RNA folding: conformational statistics, folding kinetics, and ion electrostatics

Abstract

RNA folding is a remarkably complex problem that involves ion-mediated electrostatic interaction, conformational entropy, base pairing and stacking, and noncanonical interactions. During the past decade, results from a variety of experimental and theoretical studies pointed to (a) the potential ion correlation effect in Mg2+-RNA interactions, (b) the rugged energy landscapes and multistate RNA folding kinetics even for small RNA systems such as hairpins and pseudoknots, (c) the intraloop interactions and sequence-dependent loop free energy, and (d) the strong nonadditivity of chain entropy in RNA pseudoknot and other tertiary folds. Several related issues, which have not been thoroughly resolved, require combined approaches with thermodynamic and kinetic experiments, statistical mechanical modeling, and all-atom computer simulations.

Figure 1

(a) Graphical representation for an RNA structure, where vertices (i.e., nucleotide monomers) are connected by straight lines (i.e., backbone covalent bonds) and base pairs are denoted by curved links. (b) Graphical representation for a pseudoknot. (c) The virtual bonds (shown as the red and blue lines) for RNA backbone. (d) The three-dimensional structure and (e) base-pairing structure for a typical pseudoknot (gene 32 mRNA pseudoknot of bacteriophage T2; PDB ID: 2TPK). Loop 1 (L ₁) and loop 2 (L₂) span across the major (narrow, deep) groove of helix 2 (S ₂) and the minor (wide, shallow) groove of helix 1 (S₁), respectively. The structure in (d) is adopted from the PDB (PDB ID: 2TPK) (39).

Figure 2

Predicting pseudoknot stability using the loop entropy parameters in Table 1 (14). For loop 1, length of stem 2 is 7 bp, length of loop 1 is 1 nt, so the entropy is read from Table 1 as ΔS₁(7, 1). Similarly, for loop 2, stem 1 is 5 bp, loop 2 is 4 nt, so the loop entropy is ΔS₂(5, 4).

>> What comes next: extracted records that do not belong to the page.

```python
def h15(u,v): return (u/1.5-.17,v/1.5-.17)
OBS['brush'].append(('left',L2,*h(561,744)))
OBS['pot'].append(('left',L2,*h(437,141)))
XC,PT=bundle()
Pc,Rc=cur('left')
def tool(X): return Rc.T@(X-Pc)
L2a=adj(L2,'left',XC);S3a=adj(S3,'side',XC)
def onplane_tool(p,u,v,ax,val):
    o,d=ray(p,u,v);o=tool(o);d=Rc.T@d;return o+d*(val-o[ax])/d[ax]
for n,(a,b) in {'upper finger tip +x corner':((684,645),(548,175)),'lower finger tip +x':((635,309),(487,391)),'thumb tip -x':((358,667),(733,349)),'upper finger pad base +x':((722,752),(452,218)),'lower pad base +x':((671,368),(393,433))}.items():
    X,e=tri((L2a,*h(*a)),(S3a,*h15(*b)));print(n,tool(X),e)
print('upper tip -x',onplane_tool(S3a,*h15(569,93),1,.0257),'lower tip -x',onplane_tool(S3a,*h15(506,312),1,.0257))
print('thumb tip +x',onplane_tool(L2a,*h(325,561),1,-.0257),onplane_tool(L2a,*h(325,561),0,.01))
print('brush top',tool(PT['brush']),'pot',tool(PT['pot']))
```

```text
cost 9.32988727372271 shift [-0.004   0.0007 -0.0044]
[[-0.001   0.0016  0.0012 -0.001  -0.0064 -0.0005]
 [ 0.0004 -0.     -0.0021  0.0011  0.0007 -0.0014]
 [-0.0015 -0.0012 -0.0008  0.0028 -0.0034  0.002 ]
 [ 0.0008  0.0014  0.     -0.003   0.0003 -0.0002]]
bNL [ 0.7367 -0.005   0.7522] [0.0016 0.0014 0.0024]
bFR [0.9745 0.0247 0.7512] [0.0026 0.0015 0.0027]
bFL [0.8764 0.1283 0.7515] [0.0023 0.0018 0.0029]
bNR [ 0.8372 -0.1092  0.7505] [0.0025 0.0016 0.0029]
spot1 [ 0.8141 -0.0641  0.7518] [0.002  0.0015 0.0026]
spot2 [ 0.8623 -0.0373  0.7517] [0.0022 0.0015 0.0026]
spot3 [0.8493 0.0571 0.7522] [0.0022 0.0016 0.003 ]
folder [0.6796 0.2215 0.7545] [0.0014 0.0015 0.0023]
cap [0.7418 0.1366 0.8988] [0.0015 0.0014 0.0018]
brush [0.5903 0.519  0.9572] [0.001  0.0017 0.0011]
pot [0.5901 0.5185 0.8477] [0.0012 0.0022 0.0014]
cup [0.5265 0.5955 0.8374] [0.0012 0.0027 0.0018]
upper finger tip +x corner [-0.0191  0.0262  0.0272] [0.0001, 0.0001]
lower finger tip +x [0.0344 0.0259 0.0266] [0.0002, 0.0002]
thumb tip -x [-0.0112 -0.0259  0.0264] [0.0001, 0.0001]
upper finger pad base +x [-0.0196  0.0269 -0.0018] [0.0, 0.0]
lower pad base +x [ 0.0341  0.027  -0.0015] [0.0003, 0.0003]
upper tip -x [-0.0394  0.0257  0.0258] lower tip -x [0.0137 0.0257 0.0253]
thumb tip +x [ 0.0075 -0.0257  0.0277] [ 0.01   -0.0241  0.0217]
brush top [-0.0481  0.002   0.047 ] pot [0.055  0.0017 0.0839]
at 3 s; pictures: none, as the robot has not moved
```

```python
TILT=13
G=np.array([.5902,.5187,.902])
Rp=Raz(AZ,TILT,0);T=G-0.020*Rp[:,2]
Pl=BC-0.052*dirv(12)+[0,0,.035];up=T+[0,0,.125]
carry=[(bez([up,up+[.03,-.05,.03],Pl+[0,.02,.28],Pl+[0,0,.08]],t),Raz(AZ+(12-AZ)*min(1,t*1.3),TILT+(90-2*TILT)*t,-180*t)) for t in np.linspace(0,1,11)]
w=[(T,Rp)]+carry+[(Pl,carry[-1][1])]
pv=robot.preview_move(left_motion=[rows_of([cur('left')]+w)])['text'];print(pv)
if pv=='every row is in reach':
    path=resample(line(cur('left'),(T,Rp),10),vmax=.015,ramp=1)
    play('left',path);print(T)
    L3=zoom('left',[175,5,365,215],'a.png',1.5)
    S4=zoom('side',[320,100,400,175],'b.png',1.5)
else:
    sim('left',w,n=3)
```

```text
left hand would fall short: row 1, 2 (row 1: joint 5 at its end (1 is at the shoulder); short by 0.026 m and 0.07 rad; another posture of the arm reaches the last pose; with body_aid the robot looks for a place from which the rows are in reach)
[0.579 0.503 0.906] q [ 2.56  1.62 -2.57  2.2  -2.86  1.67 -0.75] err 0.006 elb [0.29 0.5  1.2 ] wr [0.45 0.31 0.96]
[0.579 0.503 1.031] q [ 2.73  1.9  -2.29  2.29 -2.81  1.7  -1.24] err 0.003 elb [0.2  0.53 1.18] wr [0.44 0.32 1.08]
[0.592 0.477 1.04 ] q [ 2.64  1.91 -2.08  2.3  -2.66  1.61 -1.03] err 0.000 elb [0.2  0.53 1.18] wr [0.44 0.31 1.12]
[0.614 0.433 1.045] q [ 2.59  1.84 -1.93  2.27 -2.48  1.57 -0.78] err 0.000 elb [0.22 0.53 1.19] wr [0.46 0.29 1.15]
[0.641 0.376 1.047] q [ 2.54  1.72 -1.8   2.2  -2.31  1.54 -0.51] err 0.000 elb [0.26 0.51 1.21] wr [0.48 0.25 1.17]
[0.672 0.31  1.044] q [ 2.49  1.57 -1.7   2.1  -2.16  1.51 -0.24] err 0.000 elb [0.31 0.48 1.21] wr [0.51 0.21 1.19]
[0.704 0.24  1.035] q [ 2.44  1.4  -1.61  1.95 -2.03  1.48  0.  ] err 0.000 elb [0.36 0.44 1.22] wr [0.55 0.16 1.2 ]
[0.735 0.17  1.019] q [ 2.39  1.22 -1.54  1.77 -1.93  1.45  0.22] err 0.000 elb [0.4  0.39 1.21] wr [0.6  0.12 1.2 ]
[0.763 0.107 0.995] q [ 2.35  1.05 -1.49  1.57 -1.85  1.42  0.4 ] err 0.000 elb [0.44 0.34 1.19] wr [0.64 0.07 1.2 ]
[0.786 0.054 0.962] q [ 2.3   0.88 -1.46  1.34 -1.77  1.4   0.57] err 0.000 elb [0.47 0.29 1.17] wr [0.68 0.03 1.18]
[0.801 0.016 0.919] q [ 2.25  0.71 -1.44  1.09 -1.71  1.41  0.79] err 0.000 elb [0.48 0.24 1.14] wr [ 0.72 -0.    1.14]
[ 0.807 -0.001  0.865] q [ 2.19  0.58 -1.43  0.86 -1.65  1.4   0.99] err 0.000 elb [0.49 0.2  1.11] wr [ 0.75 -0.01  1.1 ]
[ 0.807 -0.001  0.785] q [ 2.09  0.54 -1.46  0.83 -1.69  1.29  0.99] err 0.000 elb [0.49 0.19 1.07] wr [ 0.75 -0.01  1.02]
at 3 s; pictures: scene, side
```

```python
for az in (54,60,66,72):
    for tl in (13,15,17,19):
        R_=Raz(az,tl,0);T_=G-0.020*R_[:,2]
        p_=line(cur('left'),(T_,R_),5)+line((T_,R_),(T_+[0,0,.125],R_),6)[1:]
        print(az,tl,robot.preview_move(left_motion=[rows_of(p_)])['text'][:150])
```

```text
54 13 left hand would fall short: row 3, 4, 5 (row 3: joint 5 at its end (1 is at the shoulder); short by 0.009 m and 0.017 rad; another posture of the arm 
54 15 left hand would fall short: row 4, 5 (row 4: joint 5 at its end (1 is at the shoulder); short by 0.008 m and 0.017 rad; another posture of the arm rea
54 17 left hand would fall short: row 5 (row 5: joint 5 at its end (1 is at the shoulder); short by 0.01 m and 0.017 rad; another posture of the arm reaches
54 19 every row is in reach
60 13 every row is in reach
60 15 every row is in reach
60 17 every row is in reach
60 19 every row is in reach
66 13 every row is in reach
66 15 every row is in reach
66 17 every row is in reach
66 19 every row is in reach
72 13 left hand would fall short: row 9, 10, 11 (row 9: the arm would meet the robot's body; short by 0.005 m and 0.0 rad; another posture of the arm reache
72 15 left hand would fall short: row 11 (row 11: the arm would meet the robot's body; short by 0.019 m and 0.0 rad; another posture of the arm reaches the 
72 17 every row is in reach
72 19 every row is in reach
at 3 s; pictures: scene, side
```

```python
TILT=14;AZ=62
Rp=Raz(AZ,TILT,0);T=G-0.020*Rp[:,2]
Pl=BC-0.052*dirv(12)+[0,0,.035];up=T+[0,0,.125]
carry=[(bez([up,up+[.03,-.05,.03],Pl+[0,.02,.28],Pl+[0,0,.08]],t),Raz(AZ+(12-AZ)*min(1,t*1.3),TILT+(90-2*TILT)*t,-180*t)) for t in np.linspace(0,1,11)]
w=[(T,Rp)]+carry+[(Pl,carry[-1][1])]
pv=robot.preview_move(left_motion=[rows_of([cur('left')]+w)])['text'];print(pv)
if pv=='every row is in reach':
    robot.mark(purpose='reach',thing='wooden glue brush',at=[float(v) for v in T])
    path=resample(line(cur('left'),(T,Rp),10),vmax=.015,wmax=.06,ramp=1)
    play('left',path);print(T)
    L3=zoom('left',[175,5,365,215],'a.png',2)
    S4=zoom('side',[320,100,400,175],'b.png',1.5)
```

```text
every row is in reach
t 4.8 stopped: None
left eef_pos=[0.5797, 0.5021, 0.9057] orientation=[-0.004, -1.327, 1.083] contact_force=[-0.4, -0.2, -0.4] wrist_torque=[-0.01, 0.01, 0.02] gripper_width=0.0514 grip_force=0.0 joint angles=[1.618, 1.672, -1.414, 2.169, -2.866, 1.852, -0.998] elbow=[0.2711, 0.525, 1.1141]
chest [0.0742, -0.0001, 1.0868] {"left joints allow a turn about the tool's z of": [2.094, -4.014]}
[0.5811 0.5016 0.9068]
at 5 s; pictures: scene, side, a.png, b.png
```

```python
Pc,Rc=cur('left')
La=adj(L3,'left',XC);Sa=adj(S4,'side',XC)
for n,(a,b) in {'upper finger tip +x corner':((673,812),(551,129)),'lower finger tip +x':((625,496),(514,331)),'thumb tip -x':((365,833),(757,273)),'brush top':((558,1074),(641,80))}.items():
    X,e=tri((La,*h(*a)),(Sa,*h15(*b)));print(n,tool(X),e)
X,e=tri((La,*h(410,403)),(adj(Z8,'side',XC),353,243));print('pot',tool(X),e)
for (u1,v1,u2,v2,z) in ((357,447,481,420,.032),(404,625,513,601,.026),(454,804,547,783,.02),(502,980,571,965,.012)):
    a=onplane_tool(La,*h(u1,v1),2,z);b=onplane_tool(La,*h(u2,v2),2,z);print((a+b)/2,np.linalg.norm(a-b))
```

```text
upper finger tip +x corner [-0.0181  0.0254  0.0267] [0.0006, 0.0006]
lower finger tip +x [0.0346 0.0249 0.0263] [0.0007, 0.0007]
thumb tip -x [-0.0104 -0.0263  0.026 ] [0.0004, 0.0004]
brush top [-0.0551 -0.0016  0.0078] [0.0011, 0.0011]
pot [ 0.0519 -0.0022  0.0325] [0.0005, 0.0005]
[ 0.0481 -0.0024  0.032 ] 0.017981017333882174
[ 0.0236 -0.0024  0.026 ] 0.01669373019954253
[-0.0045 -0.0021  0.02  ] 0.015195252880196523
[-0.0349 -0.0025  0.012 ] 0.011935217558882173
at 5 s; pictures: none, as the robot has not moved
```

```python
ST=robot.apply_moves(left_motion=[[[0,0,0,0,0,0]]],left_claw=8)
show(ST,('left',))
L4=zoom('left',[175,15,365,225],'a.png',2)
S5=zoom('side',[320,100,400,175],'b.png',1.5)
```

The total free energy of the pseudoknot is ΔG = ΔG₁ + ΔG₂ − T ΔS₁(7, 1) − T ΔS₂(5, 4) + ΔG_assemble = (−6.6) kcal/mol + (−11.2) kcal/mol + (k_B T)(2.3) + (k_B T)(9.8) + 1.3 kcal/mol = −9.0 kcal/mol, where ΔG_assemble = 1.3 kcal/mol accounts for the multiple ways to connect the two loops (14) and k_BT = 0.62 kcal/mol at T = 37°C. See Reference for more examples.

Figure 3

Temperature dependence of the reaction rate k (111). (a) T > T_f > T_g: The relaxation process is predominantly unfolding, with single exponential kinetics along an unzipping pathway. The apparent activation barrier [= − d ln(k)/d (1/T)] is positive, equal to the enthalpic cost of breaking the rate-limiting base stack(s). (b) T_g > T > T_f: The relaxation process is predominantly folding, with single exponential kinetics along a zipping pathway. The activation barrier is negative, equal to the stabilizing enthalpy of the rate-limiting base stack(s). (c) T < T_g: The relaxation process is predominantly folding, with multistate multiple exponential kinetics involving multiple pathways, including the zipping pathway and detrapping-refolding pathways. The activation barrier is positive, equal to the average enthalpic cost to detrap the misfolded states.

Figure 4

Two types of cations surrounding the P4-P6 RNA structure (17): specific binding and diffusive binding. A recent Mg²⁺ ion titration study suggested that two metal ions induce cooperative folding of the P4-P6 metal ion core (25).